The car is priced at over $10,000 (base price), which is significantly more than the Maruti 800, or the Hyundai Santro, which are current market entry models. However, it is significantly less than best-selling cars of a similar size such as the Hyundai Accent or Honda City. Renault CEO Carlos Ghosn has said he wants to address the gap in the product line-up and offer a lower cost small car in India and other emerging markets.
Mahindra Renault has invested around $130m to set up a facility in Nashik to produce up to 50,000 cars a year.
The facility features a stamping shop, a paint shop and an assembly line specifically for the Logan. Local content is initially around 60 per cent.
Earlier this year Mahindra Renault announced it would build a new plant in Chennai. With 400,000 units capacity the plant will be the largest automotive assembly plant in the country.
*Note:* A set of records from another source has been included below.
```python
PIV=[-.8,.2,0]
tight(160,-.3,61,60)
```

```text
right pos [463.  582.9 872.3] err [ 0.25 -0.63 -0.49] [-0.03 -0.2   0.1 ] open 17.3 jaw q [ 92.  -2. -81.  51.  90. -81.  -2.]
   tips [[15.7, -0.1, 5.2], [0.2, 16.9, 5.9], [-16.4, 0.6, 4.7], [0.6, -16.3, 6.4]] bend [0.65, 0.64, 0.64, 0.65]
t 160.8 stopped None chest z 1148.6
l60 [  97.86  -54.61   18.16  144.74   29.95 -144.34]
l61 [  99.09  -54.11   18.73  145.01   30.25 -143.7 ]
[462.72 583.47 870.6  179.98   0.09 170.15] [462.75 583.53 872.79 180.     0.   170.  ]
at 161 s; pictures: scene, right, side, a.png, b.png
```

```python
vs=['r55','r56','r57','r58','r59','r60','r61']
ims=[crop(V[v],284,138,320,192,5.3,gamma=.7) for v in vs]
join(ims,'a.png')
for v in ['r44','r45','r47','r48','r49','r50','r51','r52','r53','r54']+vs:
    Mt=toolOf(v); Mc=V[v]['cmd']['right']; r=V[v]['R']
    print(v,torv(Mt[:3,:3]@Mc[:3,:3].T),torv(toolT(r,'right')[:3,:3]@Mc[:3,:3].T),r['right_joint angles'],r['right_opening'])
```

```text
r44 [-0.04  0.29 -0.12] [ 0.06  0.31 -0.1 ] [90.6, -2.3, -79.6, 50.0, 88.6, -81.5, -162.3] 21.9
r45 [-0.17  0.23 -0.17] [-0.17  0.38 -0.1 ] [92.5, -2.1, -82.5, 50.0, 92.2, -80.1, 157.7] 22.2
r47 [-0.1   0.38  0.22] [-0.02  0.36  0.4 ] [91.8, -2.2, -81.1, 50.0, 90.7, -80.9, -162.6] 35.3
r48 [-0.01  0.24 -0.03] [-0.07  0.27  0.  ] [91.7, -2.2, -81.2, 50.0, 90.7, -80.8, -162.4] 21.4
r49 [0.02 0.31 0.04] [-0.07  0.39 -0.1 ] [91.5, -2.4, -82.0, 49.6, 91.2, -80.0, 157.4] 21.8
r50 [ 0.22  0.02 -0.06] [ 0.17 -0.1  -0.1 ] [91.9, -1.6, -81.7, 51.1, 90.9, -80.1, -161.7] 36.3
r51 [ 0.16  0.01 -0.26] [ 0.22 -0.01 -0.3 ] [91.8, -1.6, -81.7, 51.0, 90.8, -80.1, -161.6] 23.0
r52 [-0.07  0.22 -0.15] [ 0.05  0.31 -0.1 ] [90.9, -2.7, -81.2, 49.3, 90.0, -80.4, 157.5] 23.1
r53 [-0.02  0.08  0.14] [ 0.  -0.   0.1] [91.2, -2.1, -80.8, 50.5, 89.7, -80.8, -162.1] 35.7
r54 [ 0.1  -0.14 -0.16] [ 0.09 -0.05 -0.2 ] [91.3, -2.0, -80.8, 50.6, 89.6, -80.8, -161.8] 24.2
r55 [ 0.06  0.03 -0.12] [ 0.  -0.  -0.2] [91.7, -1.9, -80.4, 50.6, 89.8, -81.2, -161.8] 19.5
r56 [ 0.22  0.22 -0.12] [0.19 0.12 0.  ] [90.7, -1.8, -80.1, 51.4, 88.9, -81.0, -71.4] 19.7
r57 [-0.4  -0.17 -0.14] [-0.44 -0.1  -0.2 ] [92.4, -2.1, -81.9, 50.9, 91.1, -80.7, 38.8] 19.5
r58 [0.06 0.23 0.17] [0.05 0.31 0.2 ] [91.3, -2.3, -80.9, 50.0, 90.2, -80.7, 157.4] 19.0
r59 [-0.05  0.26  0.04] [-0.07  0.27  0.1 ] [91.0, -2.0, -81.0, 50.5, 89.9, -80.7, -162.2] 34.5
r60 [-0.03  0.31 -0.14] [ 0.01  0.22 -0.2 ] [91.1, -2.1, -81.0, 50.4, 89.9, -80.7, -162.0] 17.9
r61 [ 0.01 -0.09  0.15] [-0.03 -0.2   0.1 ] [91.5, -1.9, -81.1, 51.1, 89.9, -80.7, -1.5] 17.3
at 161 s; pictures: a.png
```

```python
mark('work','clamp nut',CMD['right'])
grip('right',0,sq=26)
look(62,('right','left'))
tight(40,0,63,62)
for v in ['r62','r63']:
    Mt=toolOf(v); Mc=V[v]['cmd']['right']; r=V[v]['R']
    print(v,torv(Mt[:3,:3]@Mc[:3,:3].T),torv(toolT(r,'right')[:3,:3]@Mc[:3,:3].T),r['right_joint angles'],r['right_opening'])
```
Nissan will also invest in the plant and together the three companies have formed a new joint venture, with Mahindra holding 50 per cent of the equity, and Renault and Nissan each holding 25 per cent. They will invest a total of $900m at the site over the next seven years. The plant will assemble cars for all three brands, and engines for Renault and Nissan. Production is due to start in the second half of 2009. Nissan sold just 190 units in India in 2006.
According to local press reports, motorcycle manufacturer Bajaj Auto and Hero Honda, two of India’s largest twow heeler manufacturers, are so concerned that the Tata small car will take share away from two-wheelers that they are considering entering the low cost vehicle market themselves, encouraged by the Automotive Mission Plan.
Bajaj Auto does already make three-wheelers and reports suggest that a new four-wheel LCV, due on the market by 2009 depending on its success, may also be sold in a passenger car version. The proposed vehicle would be fitted with a 500-600cc engine and will be available in diesel, petrol and compressed natural gas (CNG) versions.
It is likely to cost around 1.5 lakh, or 50 per cent more than the Tata car.
The company has signed a memorandum of understanding to set up a Greenfield project at Chakan in Pune to produce a new range of three- and four-wheelers. This will be the company’s fifth plant, and will employ around 1,000 people.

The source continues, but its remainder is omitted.